Vollkaskoversicherung

Sie spielen mit dem Gedanken, sich um eine Vollkaskoversicherung für Ihr Kraftfahrzeug zu kümmern. Sie fragen sich, was genau der Unterschied zwischen einer Teil- und einer Vollkaskoversicherung ist? Hier erfahren Sie mehr zum Thema Vollkaskoversicherung.

Vollkaskoversicherung – Allgemeines

Eine Vollkaskoversicherung bedeutet, dass Sie sich zusätzlich zur gesetzlich vorgeschriebenen Kfz-Haftpflichtversicherung freiwillig versichern. Eine Vollkaskoversicherung deckt Schäden ab, die am eigenen Kraftfahrzeug entstehen und schließt die Teilkaskoversicherung ein.

Vollkaskoversicherung – zusätzliche Leistungen

Eine Vollkaskoversicherung bietet Ihnen zusätzliche Leistungen. Wenn Ihr Fahrzeug durch mut- oder böswillige Beschädigung durch Fremde Schaden erfährt, zahlt Ihre Vollkaskoversicherung. Auch wenn selbstverschuldete Unfallschäden am eigenen Kraftfahrzeug auftreten, zahlt Ihre Vollkaskoversicherung.

Nicht zu den Unfallschäden gehören Brems-, Betriebs- und reine Bruchschäden. Glasschäden sind sowohl in der Vollkasko- als auch in der Teilkaskoversicherung versichert.

Vollkaskoversicherung – Beiträge

Im Unterschied zur Teilkaskoversicherung richten sich Ihre Beiträge bzw. Versicherungsprämien für die Vollkaskoversicherung nach der Höhe der Selbstbeteiligung, der Typenklasseneinstufung und dem Schadensfreiheitrabatt.

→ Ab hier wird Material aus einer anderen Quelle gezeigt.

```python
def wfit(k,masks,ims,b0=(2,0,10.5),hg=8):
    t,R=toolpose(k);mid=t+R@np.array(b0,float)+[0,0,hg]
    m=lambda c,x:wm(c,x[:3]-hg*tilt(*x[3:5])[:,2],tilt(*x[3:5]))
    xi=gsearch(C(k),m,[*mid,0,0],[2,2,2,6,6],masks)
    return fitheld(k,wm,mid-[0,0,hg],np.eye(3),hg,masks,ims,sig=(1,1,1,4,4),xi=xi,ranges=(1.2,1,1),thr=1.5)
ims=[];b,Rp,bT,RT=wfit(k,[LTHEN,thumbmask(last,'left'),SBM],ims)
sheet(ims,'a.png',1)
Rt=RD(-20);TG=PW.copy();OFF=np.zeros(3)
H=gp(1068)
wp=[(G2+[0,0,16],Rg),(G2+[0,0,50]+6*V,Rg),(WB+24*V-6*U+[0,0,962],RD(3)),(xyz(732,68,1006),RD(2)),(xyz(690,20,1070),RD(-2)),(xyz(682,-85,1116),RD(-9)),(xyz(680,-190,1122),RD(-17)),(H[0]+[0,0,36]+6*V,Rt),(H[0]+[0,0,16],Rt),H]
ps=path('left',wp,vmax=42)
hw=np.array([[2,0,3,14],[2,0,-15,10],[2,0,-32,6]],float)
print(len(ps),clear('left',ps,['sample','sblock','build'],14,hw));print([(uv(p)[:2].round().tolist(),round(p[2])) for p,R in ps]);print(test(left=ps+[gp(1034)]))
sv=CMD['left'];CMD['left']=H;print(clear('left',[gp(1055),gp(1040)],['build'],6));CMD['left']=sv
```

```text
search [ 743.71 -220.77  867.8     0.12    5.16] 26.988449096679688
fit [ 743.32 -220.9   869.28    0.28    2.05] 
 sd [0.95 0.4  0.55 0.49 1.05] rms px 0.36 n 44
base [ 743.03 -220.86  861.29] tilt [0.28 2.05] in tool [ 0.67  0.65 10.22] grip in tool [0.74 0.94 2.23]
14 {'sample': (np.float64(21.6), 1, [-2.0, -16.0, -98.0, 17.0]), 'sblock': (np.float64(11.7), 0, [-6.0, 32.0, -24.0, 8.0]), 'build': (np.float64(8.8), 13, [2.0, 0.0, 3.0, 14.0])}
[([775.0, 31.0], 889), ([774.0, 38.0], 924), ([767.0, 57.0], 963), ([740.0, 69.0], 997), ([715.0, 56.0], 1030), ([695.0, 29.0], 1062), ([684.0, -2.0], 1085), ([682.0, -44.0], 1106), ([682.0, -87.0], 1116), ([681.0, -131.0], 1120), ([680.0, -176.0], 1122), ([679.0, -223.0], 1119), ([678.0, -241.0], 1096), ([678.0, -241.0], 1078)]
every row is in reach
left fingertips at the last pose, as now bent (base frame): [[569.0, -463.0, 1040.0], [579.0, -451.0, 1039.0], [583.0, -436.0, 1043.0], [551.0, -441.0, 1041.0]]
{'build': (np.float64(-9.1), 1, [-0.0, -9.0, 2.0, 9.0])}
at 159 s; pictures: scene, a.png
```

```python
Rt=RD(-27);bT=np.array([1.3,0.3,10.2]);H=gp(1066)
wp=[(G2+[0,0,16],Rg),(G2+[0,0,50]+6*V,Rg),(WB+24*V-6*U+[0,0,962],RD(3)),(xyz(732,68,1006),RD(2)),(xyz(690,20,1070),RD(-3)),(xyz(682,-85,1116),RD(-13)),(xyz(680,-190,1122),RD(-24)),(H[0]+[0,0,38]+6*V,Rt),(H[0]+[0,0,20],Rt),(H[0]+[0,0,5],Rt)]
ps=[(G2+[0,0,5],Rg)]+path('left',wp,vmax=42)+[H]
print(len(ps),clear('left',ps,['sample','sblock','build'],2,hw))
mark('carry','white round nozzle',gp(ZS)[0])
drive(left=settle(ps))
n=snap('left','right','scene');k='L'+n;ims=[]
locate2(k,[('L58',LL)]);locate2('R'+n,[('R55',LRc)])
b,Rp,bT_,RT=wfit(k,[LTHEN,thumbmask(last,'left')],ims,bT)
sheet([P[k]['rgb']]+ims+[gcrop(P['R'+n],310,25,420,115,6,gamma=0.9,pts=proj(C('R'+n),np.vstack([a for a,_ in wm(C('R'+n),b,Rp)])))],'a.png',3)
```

Vollkaskoversicherung – Pflichten

Wenn Sie eine Vollkaskoversicherung abschließen, gehen damit bestimmte Pflichten für Sie mit einher.

Vollkaskoversicherung- ständige Pflichten

Die Art und Weise, wie Sie Ihr Kraftfahrzeug verwenden, muss gesetzeskonform sein, ebenfalls der Zweck Ihres Kraftfahrzeuggebrauches.

Sie sind dafür verantwortlich, unberechtigten Gebrauch Ihres Kraftfahrzeuges zu verhindern. Wenn Sie ohne Fahrerlaubnis fahren, wird Ihre Vollkaskoersicherung ihre Zahlungen verweigern.

Vollkaskoversicherung – Pflichten im Schadensfall

Kommt es zu einem Schaden an Ihrem Kraftfahrzeug, müssen Sie diesen Schaden innerhalb einer Woche Ihrer Vollkaskoversicherung melden. Außerdem sind Sie verpflichtet, den Unfallhergang aufzuklären. Es besteht eine Pflicht zur Schadensminderung

Ausschlüsse sind bei grober Fahrlässigkeit angezeigt.

Vollkaskoversicherung – grobe Fahrlässigkeit

Wichtig ist zu bedenken, dass Ihnen bei grob fahrlässigem Verhalten die Schadensregulierung versagt wird. Unter grob fahrlässiges Verhalten fällt zum Beispiel: Fahren unter Alkoholeinfluss ab einer BAK von 1.1 Promille.

Unter 1.1 Promille liegt dann grobe Fahrlässigkeit vor, wenn weitere Anzeichen für Fahruntüchtigkeit vorliegen wie etwa Auffahren auf den Vordermann, Abkommen von der Fahrbahn, Verkehrsinsel überfahren, ohne dass in den genannten Fällen ein verkehrsbedingter Grund ersichtlich wäre.

Ein Fahrfehler Ihrerseits allein genügt allerdings nicht für die Annahme alkoholbedingter Fahruntüchtigkeit, solange der Fahrfehler auch von nicht alkoholisierten Fahrern begangen wird. Daher reicht eine Überschreitung der Geschwindigkeit noch nicht aus.

Zu grober Fahrlässigkeit wird weiterhin gezählt, wenn Sie auf ein deutlich beleuchtetes Hindernis auffahren oder Schweißarbeiten am Fahrzeug ohne ausreichende Sicherheitsvorkehrungen selbst durchführen.

Auch wenn Sie auf regennasser Fahrbahn unmotiviert stark abbremsen, liegt grobe Fahrlässigkeit vor.

Grob fahrlässig handeln Sie auch, wenn Sie sich nach Gegenständen bücken oder umdrehen und den Blick dabei vom Straßenverkehr abwenden. Dies gilt auch, wenn Sie sich spontan nach einer herabgefallenen, brennenden Zigarette bücken.